Everyone bemoans a pub closing but if they were making money then landlords would keep them open. The pubs need to find other sources of revenue but punters need to use them too. A good local or two was an absolute godsend when I moved down to London for work. I knew nobody and it took the initiative of getting out there and talking to people to make life more bearable!

The Crown and Anchor in town is a personal favourite of mine. I also really appreciate The Waldorf putting a coach on before home matches. Every fucker on there is pissed. It's great.
 
Everyone bemoans a pub closing but if they were making money then landlords would keep them open. The pubs need to find other sources of revenue but punters need to use them too. A good local or two was an absolute godsend when I moved down to London for work. I knew nobody and it took the initiative of getting out there and talking to people to make life more bearable!

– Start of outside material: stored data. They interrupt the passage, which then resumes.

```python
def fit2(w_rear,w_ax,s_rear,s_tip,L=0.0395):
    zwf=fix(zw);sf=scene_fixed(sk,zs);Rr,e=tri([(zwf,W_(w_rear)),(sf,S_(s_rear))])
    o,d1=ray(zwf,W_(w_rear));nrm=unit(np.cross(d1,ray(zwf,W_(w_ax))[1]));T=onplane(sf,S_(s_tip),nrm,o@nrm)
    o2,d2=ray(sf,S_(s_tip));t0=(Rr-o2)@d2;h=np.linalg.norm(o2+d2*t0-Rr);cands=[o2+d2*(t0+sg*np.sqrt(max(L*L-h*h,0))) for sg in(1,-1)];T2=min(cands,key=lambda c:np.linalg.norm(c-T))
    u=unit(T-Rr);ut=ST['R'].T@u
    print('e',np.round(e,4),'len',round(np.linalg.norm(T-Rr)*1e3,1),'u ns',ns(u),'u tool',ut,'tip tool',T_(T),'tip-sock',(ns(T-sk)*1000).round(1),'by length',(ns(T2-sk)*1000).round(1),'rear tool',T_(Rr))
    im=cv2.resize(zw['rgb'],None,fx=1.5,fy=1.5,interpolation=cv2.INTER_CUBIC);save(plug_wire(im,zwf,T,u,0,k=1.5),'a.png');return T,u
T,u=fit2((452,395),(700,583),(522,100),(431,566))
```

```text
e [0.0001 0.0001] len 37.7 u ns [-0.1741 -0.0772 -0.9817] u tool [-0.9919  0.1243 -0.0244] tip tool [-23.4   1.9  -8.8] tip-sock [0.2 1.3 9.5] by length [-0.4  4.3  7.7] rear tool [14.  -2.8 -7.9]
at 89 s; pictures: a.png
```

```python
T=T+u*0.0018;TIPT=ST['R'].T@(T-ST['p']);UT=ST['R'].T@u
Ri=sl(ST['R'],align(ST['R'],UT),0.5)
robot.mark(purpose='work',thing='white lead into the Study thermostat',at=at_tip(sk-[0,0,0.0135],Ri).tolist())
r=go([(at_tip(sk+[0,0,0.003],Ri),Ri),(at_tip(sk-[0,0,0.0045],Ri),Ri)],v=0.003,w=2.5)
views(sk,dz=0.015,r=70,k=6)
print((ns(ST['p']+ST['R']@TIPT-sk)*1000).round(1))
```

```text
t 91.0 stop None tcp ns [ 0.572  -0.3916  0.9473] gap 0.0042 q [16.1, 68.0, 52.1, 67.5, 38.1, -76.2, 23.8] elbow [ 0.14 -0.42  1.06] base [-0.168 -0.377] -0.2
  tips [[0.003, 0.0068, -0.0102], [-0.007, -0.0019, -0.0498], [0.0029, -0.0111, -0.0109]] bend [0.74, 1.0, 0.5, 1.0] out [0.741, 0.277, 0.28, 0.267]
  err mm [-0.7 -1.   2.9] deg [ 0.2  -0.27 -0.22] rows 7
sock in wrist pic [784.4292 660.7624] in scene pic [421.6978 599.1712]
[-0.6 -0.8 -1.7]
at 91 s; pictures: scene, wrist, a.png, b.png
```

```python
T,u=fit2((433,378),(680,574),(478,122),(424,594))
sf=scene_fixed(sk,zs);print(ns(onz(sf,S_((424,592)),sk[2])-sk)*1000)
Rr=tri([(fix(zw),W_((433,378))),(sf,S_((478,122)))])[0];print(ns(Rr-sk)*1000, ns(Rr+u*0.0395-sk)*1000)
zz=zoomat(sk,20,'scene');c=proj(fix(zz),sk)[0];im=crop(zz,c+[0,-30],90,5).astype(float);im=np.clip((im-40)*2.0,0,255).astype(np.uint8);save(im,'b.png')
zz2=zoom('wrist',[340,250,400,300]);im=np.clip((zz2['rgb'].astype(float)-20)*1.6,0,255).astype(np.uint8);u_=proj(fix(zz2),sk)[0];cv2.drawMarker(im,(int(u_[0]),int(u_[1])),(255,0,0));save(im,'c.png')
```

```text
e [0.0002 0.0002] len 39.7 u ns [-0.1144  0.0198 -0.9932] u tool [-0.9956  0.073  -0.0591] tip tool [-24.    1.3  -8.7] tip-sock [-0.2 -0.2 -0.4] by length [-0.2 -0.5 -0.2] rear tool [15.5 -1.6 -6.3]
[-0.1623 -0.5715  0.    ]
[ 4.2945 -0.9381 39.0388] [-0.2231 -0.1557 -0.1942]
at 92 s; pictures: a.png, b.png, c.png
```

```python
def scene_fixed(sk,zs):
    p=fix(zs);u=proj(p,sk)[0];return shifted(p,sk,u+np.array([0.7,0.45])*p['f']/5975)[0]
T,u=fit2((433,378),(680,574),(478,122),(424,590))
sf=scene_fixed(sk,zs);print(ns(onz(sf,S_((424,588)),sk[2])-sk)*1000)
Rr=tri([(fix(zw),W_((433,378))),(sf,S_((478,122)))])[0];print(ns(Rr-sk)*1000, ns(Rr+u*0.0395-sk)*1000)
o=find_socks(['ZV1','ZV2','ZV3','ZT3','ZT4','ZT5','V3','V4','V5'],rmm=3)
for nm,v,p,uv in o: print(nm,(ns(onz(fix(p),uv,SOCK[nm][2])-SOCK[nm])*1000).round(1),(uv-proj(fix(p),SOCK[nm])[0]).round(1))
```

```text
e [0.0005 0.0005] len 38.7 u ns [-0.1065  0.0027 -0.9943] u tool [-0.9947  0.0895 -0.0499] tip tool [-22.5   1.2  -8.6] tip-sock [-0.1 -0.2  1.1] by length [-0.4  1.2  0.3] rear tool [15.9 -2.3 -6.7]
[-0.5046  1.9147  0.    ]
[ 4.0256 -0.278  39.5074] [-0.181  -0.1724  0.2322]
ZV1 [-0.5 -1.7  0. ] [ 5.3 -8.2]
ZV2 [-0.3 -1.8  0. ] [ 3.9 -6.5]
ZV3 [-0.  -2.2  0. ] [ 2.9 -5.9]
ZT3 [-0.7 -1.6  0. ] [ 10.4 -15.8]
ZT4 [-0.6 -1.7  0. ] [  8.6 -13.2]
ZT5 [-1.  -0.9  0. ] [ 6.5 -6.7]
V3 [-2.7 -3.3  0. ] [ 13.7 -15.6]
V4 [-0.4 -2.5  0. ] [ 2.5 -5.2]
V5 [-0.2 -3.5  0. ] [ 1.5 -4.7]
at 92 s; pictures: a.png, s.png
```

The pub was once the principal way that people could interact with others outside their families and workplace. That is no longer the case; Bluemoon being a case in point. There are a number of ancillary factors that point to their decline, not least the price differentials between supermarkets and pubs: a generation ago it was 2:1, it's probably nearer 4:1 now, which has changed the nation's drinking habits, as have the drink driving laws, the Health and Safety at Work Act and the Health Act 2006, which introduced the smoking ban. Nothing in our society has been immune to the social changes which have swept the nation since 1976, the 'peak year' for beer volumes. Look how much football has changed in that time, for example. More immigration and a decline in our manufacturing base are other changes over that period which have undermined the pub.

They won't disappear though. We're a nation of inveterate drinkers. There's still a good living to be made for people who tick enough boxes, but the days of just opening the doors and waiting for the customers to pour in are long gone.